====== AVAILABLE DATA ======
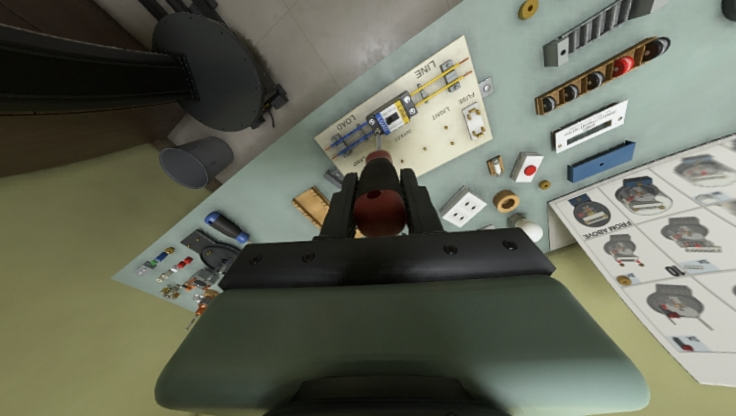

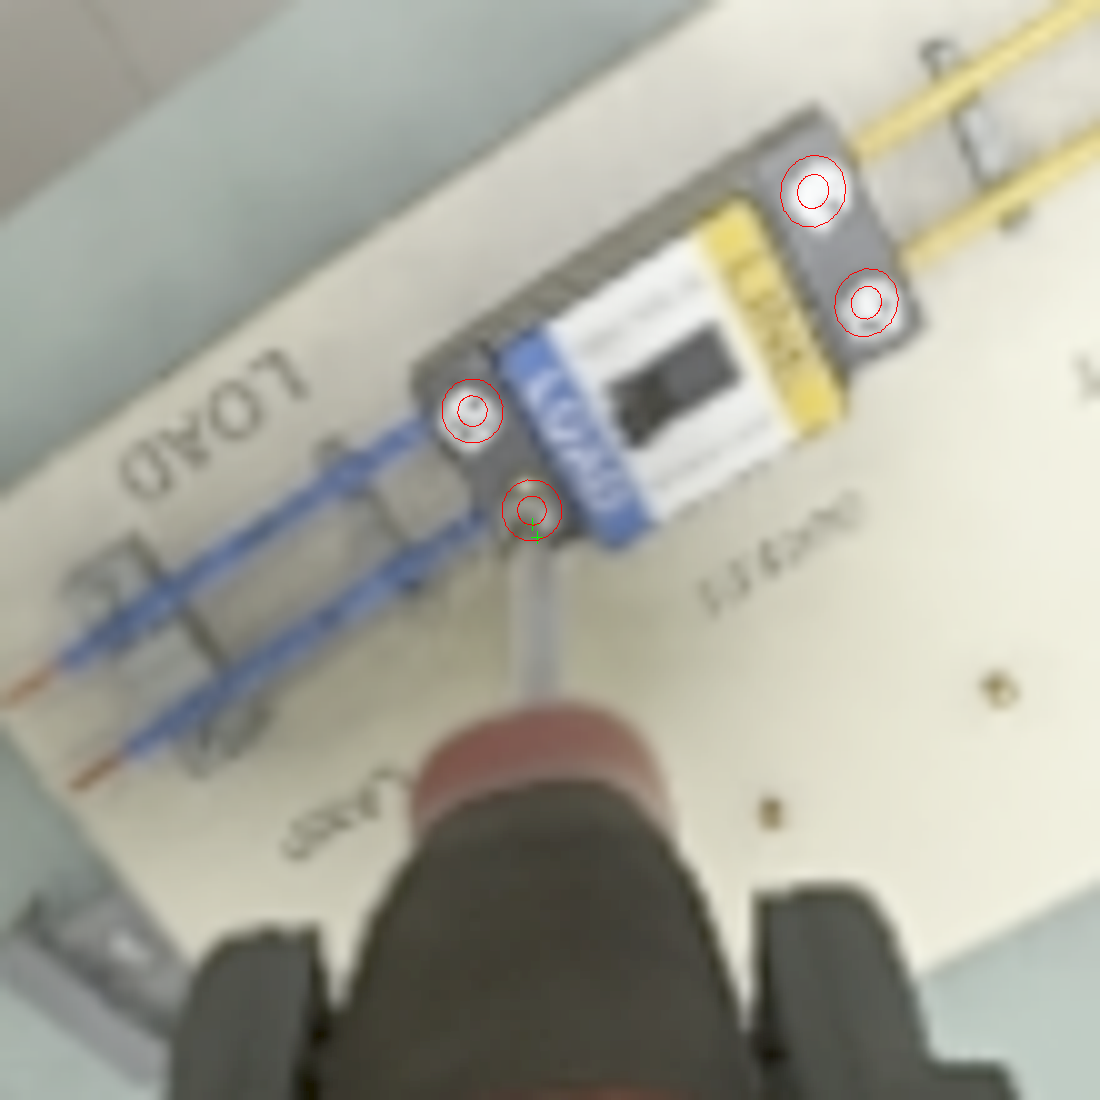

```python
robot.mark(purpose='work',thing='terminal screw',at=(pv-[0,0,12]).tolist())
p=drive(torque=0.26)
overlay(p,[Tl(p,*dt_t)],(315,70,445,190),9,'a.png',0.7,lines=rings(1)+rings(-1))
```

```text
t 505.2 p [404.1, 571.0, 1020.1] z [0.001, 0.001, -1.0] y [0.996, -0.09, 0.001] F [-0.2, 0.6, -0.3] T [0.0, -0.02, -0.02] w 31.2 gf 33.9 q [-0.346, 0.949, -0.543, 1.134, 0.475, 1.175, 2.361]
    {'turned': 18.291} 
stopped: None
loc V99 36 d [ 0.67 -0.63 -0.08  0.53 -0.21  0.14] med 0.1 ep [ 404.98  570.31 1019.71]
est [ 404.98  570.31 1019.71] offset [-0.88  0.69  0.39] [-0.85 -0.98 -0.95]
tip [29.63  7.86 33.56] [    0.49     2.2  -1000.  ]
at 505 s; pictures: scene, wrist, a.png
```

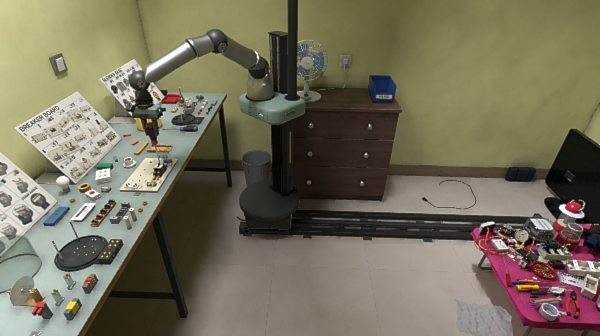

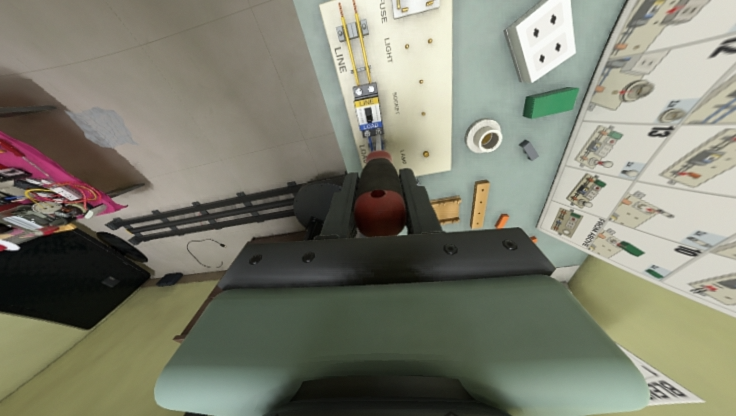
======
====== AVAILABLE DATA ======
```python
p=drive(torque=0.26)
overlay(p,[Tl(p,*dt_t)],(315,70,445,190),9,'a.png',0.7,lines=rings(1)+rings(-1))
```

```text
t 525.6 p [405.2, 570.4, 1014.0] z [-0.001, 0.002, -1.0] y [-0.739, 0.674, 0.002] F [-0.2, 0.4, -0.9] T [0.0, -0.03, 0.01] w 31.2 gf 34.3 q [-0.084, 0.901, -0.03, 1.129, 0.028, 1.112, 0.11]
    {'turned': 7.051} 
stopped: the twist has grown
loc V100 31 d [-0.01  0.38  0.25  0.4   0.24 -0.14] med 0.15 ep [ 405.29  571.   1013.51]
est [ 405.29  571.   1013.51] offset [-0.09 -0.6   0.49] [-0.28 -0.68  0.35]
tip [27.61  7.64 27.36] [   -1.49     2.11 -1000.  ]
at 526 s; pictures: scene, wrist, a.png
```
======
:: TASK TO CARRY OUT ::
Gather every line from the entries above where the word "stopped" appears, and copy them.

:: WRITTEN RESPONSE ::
stopped: None
stopped: the twist has grown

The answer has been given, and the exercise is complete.